- Directed by: K. Shanmugamani
- Written by: K. Shanmugamani
- Produced by: S. S. Ramasamy
- Starring: Ramki Balambika Mohana
- Edited by: Chezhian
- Music by: T. Rajendar
- Production company: Raams Movies
- Release date: 2 August 1996;
- Country: India
- Language: Tamil

= En Aasai Thangachi =

En Aasai Thangachi is a 1996 Indian Tamil-language drama film written and directed by K. Shanmugamani. The film stars Ramki, Balambika and Mohana. It was released on 2 August 1996.

== Soundtrack ==
The music was composed by T. Rajendar, who also wrote the lyrics.
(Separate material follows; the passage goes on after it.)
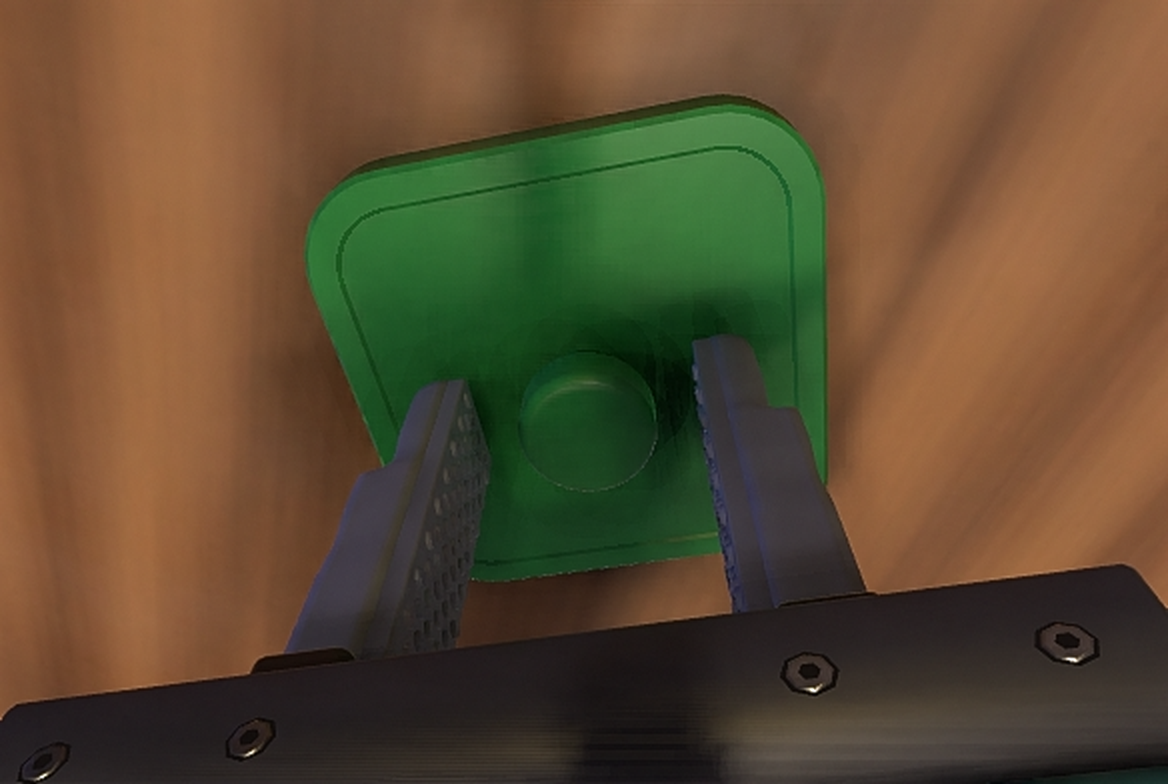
A critic wrote that "Of his nine songs ‘Vararu Maapillai’ is the best where the contents of the song, through the soulful rendering of S. P. Balasubramaniam, find meaning and expression".

Track listing
| No. | Title | Singer(s) | Length |
|---|---|---|---|
| 1. | "Ettu Patti Kedkum Varai" | Malaysia Vasudevan, K. S. Chithra | 5:24 |
| 2. | "Indhaa Idukaa" | Swarnalatha, S. P. Balasubrahmanyam | 4:53 |
| 3. | "Kaanangatu" | Sindhu | 1:22 |
| 4. | "Kandangi" | Sindhu | 4:41 |
| 5. | "Pachai Valai Eduthu" | Sindhu, chorus | 1:27 |
| 6. | "Pachai Kili" | Sindhu, S. P. Balasubrahmanyam | 5:12 |
| 7. | "Pillayar" | Shobana | 6:46 |
| 8. | "Ponnumani Kannumani" | S. P. Balasubrahmanyam, chorus | 5:13 |
| 9. | "Vaararu Maapillai" | S. P. Balasubrahmanyam | 5:33 |
| Total length: |  |  | 40:31 |

== Reception ==
D. S. Ramanujam of The Hindu wrote that "Despite the Censors punching out the dialogue in a couple of places the director manages to develop a fairly interesting pace, using the music as the best ally".